Molloy pointed out another critical purpose for the widespread sharing of resources: to honor the best intentions of the patient.
“I think it’s also important to think about the definition of biobanks. These should not be museums where samples are archived. These are banks. The term bank implies an exchange where samples are deposited and then requested for access. I think it’s also important, therefore, for visibility of what’s in the bank," Molloy said. "Because the more visibility that there is, the more likely it is that that patient’s wish will be met. We think it’s inappropriate that some of these banks are kept less visible than perhaps they could be.”
Another aspect of medical research that has been accelerated by the pandemic is real-time clinical research and trials.
“It has made research more immediate. If you think about the volume of literature that has been published, used, reused over the last ten months. The amount that we have got to know in a shorter time, the speed at which we have collated and assimilated the research and science of the entire world, has been groundbreaking," Molloy said. "We’ve never seen turnaround in science like this ever before. Not just in our lifetimes, but in the history of science."

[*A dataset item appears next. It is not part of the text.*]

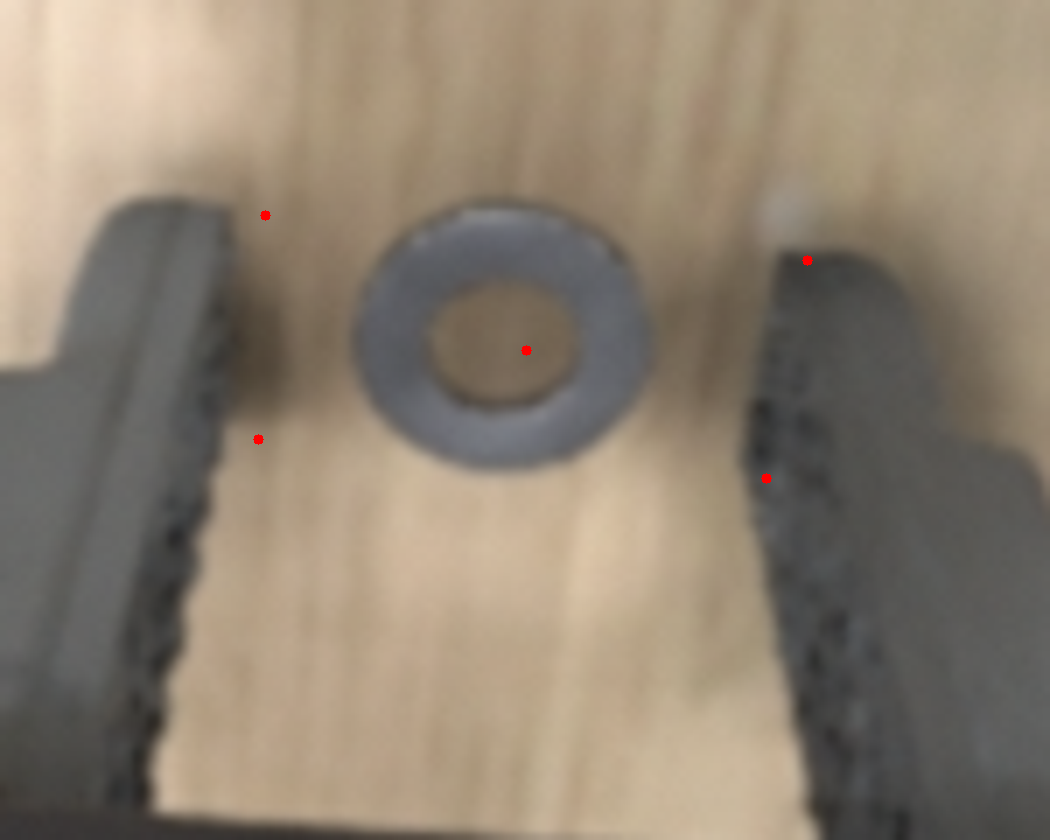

Real-world data (RWD), live primary and secondary data derived from heterogeneous patient populations in real-life settings, is used in patient surveys, observational cohort studies and some clinical trials. This is as opposed to data gleaned from a randomized, controlled trial.
The FDA, for example, uses RWD to conduct post-market monitoring of approved drugs for safety and adverse events. RWD can also lead to the consideration of marketed drugs for new indications, and allow clinicians to make treatment adjustments as new data comes in.

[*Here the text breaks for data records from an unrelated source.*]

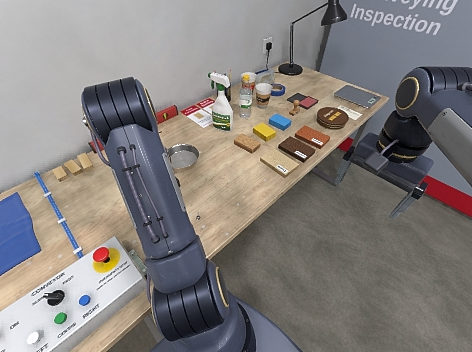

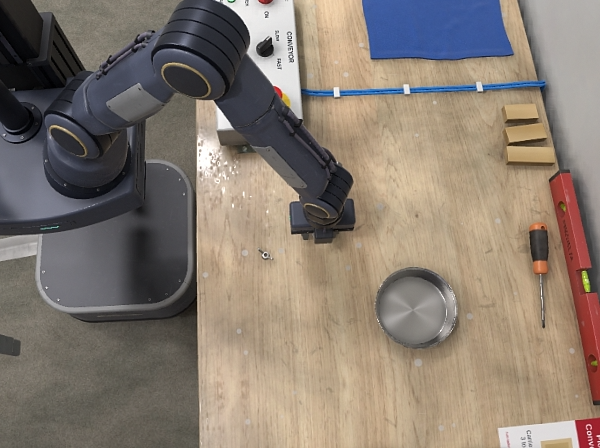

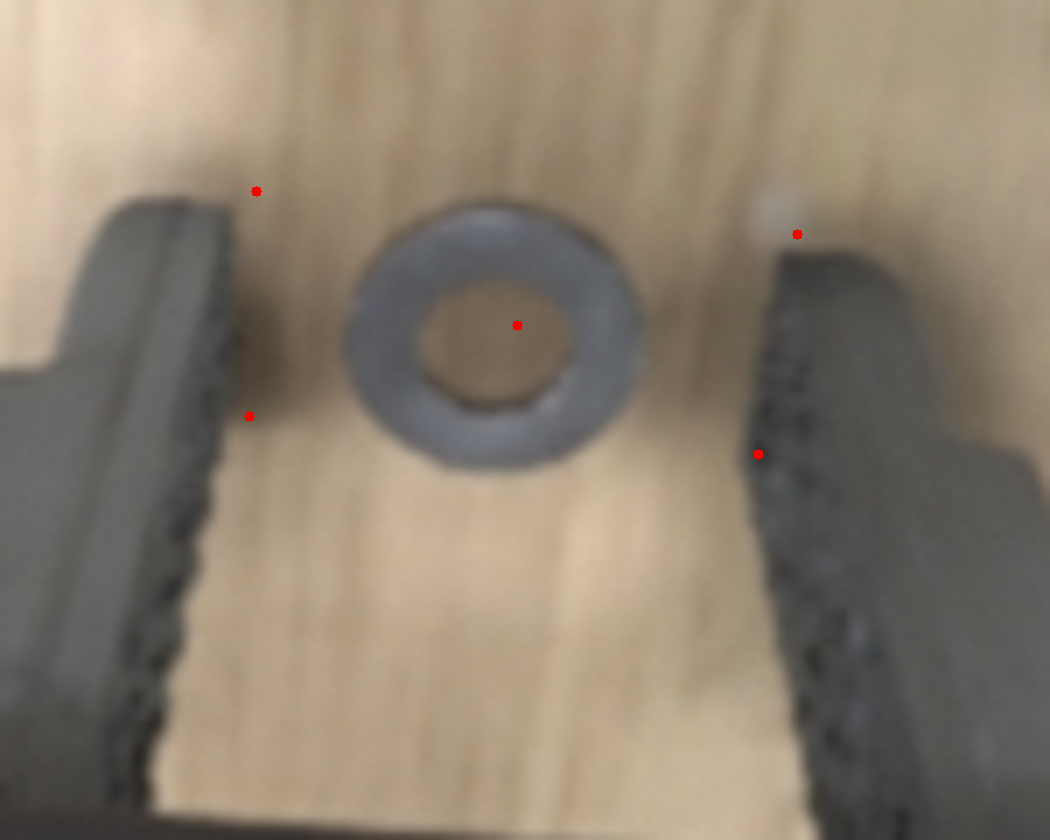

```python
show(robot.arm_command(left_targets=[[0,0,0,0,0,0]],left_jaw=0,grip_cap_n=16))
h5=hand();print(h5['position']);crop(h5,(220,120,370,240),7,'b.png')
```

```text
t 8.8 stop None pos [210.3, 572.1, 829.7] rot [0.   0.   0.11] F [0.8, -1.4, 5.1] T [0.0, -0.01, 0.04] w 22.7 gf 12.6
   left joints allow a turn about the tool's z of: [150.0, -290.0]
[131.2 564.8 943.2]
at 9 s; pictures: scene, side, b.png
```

Molloy believes real-world data is the future of clinical trials.
“The only way that patients can be recruited in clinical trials for COVID is using real-world data, and we have seen that done over the last ten months in a way that has crossed the Rubicon for clinical trials. The clinical trial market is about 64 billion and only 1.6 billion of it is in the area of real-world trials. Well, my goodness, look at what we’ve done with real-world trials in the last ten months,” said Molloy. “The entire pharma industry, I think, has recognized that the Rubicon has been crossed. That the importance, the immediacy, of trials necessary for COVID - where you have a transient population - is as applicable and as important with other diseases where real-world trials will become the gold standard.”